5.    het TMS-gebruikers die een ERP-overeenkomst hebben gesloten vergelijkbaar met die in productie 29 bij dagvaarding, na opzegging van de ERP-overeenkomst, vrijstaat de verveelvoudigingshandelingen als bedoeld in artikel 45j Aw te verrichten, tenzij die handelingen tevens een wijziging van de software meebrengen.

 6.   het toevoegen van functionaliteiten (voor zover daarmee sprake is van verveelvoudiging van het programma) kwalificeert als inbreuk op het auteursrecht. Dit is echter anders indien dit technisch is vereist om de software voor het beoogde doel te kunnen (blijven) gebruiken.

Mag TMS-gebruiker het toegestane onderhoud uitbesteden?
4.26 (...) A contrario is daaruit af te leiden dat de handelingen van artikel 45j Aw (waarin zo’n uitdrukkelijke toevoeging ontbreekt) slechts zijn voorbehouden aan de rechtmatige verkrijger zelf, aldus Rainbow. De rechtbank verwerpt dat standpunt. Er bestaat, zoals ook in het algemeen in de literatuur wordt aangenomen, geen aanleiding om te veronderstellen dat het ontbreken van een dergelijke toevoeging moet leiden tot de conclusie dat het de rechtmatige verkrijger niet is toegestaan onderhoud door een derde te laten uitvoeren.

 

Conclusie onderhoud aan en wijzigingen in TMS
4.27.

Voorgaande overwegingen leiden tot de conclusie dat het in conventie onder 4. gevorderde gebod (versterkt door een dwangsom) voor gedaagden om zich te onthouden van het gebruik van de broncode van TMS gedeeltelijk toewijsbaar is. Gedaagden moeten zich
– in het kader van onderhoud en support waar het in deze zaak om gaat – in de volgende drie gevallen onthouden van het gebruik van de broncode van TMS:

1.    Het toevoegen van nieuwe functionaliteiten. Daarbij geldt, zoals eerder overwogen, dat in een voorkomend geval mogelijk het toevoegen van functionaliteiten niet kwalificeert als inbreuk op het auteursrecht omdat die toevoeging technisch is vereist om de software voor het beoogde doel te blijven gebruiken. In zo’n geval zal geen dwangsom worden verbeurd bij het uitvoeren van die handelingen. Wel zullen gedaagden, indien naar hun mening zo’n geval zich voordoet, inzichtelijk moeten maken aan Rainbow dat zij bij TMS-gebruikers functionaliteiten hebben toegevoegd, en welke functionaliteit, zodat ook Rainbow zich hierover een mening kan vormen.
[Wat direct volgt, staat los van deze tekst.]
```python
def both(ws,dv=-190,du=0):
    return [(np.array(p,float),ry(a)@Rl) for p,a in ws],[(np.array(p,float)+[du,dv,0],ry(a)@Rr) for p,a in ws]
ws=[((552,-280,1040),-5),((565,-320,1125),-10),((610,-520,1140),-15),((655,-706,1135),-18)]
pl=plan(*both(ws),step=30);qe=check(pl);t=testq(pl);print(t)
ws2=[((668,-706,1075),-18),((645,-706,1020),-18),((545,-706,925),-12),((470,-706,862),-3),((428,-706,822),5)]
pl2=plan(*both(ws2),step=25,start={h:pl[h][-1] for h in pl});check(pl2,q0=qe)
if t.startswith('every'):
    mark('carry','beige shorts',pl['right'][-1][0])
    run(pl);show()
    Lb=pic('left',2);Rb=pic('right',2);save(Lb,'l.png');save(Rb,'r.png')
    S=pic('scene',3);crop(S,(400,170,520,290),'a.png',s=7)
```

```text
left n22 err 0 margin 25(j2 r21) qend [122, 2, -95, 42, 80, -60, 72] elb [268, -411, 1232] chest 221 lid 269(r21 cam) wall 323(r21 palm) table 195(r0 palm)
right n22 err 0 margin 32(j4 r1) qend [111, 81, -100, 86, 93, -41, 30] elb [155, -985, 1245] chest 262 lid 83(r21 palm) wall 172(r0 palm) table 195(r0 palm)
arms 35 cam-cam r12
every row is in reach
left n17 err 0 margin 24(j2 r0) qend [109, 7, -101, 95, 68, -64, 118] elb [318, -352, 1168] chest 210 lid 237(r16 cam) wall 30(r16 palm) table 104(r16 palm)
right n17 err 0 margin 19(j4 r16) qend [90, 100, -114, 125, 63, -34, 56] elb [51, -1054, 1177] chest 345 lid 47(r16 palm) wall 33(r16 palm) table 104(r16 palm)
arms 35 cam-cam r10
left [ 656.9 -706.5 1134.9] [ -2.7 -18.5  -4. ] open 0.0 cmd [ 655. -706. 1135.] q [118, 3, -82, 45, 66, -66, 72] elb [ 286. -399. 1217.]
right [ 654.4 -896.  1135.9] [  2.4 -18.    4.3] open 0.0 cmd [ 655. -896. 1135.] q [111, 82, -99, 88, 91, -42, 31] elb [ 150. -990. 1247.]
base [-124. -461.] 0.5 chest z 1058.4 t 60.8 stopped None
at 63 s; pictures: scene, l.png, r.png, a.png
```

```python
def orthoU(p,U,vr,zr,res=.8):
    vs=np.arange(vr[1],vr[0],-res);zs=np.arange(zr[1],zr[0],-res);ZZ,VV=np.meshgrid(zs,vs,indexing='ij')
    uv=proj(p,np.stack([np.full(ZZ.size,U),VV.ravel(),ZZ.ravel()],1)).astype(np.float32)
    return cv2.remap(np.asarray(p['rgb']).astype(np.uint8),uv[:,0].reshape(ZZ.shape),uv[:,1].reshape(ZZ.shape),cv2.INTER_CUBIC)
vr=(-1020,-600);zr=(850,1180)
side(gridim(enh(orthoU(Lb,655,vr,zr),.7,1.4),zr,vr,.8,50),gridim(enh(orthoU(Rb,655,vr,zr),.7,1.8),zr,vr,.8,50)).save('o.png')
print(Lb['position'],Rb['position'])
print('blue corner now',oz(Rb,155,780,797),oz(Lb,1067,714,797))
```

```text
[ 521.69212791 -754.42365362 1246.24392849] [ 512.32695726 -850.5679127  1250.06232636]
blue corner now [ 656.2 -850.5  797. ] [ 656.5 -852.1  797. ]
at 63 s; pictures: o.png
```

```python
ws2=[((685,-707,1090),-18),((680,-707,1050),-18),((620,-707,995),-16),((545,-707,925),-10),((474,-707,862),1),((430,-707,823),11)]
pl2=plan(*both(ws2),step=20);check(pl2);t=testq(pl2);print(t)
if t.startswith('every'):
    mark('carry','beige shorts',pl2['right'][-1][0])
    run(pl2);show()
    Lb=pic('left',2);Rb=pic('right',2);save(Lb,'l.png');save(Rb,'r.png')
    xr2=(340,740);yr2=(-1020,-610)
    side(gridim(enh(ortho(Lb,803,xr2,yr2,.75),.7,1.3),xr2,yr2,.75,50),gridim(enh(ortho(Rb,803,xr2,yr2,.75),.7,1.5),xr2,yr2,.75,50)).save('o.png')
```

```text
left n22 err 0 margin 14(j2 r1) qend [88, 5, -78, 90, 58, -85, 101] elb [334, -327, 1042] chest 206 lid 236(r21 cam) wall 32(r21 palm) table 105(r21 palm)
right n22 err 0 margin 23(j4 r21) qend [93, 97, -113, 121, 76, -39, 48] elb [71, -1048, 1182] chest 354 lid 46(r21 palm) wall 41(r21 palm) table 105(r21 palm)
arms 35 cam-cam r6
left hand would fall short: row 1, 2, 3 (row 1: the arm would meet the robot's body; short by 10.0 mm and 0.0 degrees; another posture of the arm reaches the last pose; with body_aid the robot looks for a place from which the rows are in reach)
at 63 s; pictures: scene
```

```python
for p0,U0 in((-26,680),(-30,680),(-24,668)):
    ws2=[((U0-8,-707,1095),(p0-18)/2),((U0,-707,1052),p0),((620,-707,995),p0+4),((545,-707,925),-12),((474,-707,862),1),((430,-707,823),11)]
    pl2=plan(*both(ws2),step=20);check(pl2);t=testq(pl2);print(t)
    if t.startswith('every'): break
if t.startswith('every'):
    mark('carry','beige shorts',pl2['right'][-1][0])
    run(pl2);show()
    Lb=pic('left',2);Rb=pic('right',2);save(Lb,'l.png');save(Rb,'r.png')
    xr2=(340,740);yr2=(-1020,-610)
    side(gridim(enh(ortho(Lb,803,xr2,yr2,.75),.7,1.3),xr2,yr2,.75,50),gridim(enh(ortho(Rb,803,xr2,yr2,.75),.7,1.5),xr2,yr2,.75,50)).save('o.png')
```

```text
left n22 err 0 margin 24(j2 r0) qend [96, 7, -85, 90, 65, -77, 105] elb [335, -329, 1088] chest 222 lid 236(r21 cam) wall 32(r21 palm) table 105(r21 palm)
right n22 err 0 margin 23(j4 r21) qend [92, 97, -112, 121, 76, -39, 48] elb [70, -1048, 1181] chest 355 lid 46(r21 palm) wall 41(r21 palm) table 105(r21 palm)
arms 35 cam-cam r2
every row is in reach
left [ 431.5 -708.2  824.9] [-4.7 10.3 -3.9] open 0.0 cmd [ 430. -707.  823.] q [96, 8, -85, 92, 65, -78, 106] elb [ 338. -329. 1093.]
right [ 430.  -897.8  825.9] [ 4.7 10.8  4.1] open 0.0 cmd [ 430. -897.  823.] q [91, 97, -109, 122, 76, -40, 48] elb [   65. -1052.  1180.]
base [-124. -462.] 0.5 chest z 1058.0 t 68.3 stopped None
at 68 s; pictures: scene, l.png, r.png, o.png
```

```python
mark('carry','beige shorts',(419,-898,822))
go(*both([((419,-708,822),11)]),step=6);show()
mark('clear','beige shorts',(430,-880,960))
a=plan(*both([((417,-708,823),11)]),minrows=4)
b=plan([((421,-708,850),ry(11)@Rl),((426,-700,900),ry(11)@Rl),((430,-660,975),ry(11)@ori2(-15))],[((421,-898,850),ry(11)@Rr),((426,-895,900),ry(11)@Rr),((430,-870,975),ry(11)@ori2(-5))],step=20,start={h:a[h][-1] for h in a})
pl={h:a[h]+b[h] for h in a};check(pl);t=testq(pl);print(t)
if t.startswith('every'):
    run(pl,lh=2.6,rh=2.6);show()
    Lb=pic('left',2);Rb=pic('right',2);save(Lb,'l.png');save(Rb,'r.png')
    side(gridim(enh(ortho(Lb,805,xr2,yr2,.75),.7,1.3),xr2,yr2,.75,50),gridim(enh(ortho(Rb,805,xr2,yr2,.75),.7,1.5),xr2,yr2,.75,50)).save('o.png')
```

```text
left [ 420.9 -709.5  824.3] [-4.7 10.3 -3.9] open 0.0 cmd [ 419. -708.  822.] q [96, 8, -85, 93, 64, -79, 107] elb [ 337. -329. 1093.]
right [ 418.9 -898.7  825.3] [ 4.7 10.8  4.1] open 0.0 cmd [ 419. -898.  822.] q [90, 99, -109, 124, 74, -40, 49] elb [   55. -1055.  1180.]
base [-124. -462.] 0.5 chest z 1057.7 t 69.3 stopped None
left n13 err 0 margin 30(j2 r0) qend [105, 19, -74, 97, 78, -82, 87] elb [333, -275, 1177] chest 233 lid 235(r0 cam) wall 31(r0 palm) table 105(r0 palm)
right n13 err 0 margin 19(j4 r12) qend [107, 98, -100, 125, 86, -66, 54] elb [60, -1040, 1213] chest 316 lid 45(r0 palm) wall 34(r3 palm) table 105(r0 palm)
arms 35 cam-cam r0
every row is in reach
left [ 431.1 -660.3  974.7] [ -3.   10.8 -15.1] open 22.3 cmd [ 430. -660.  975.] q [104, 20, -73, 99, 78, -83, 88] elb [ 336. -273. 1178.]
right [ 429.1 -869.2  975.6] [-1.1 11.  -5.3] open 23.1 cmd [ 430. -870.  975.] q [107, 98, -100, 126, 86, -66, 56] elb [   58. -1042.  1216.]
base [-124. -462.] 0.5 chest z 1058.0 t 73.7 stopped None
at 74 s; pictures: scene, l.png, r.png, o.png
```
2.    In het geval tussen de betreffende TMS-gebruiker en Nachon module 1 van de ICT-voorwaarden was overeengekomen en aan de TMS-gebruiker niet de broncode ter beschikking is gesteld met het doel deze door de klant te laten gebruiken.

3.    In het geval tussen de betreffende TMS-gebruiker en Nachon een ERP-overeenkomst was gesloten, mogen gedaagden geen gebruik maken van de broncode om wijzigingen in de software aan te brengen.